Interpretive Summary: In order to better understand the nature of plant polyadenylations complexes, subcellular localization of one of the proteins, CPSF30, was examined using fusion proteins containing fluorescent reporters by confocal microscopy. It was found that AtCPSF30 by itself localizes to distinctive cytoplasmic foci that are also postulated to be sites of RNA processing bodies. AtCPSF30 could be found in the nucleus when co-expressed with either of two other CPSF subunits (AtCPSF160 and AtCPSF73(I)). Co-expression of AtCSPF30 with AtCPSF100 altered the location, not of AtCPSF30, but rather of AtCPSF100, with the two proteins residing in the cytoplasmic foci seen in cells expressing just AtCPSF30. These results suggest that the nuclear CPSF complex is a dynamic one and that a cytoplasmic CPSF complex may be involved in RNA movement and/or degradation in plants.
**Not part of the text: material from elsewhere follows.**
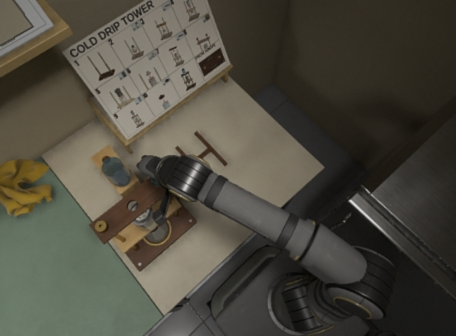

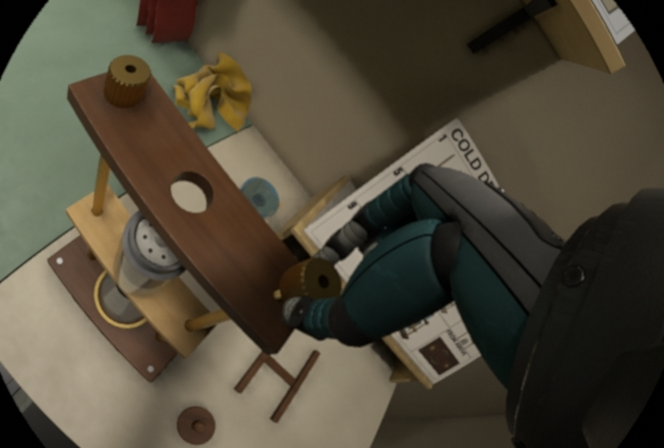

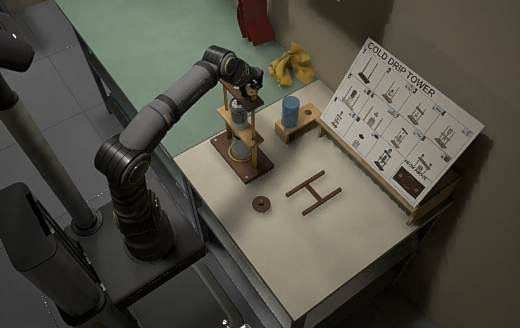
Technical Abstract: Background: The Arabidopsis ortholog of the 30 kD subunit of the mammalian Cleavage and Polyadenylation Specificity Factor (AtCPSF30) is an RNA-binding endonuclease that is associated with other Arabidopsis CPSF subunits (orthologs of the 160, 100, and 73 kD subunits of CPSF). In order to better understand the nature of complexes containing AtCPSF30, and to further explore the functions of the protein, the subcellular distribution of the protein was examined, using fusion proteins containing fluorescent reporters. Resuts: It was found that AtCPSF30 by itself localizes to distinctive cytoplasmic foci that are also the sites of accumulation of AtDcp2, a marker diagnostic of so-called RNA processing bodies. AtCPSF30 could be found in the nucleus when co-expressed with either of two other CPSF subunits (AtCPSF160 and AtCPSF73(I)). Interestingly, co-expression of AtCSPF30 with AtCPSF100 altered the location, not of AtCPSF30, but rather of AtCPSF100, with the two proteins residing in the cytoplasmic foci seen in cells expressing just AtCPSF30. Co-expression of AtCPSF30 and AtCPSF73(II) had no appreciable effects on the distribution of either protein. Conclusions: These results place AtCPSF30 within or near P-bodies in the cytoplasm, and suggest that a cytoplasmic CPSF complex may be involved in RNA movement and/or degradation in plants. They also suggest that the nuclear CPSF complex is a dynamic one, and that nuclear AtCPSF30 is not in direct physical contact with AtCPSF100.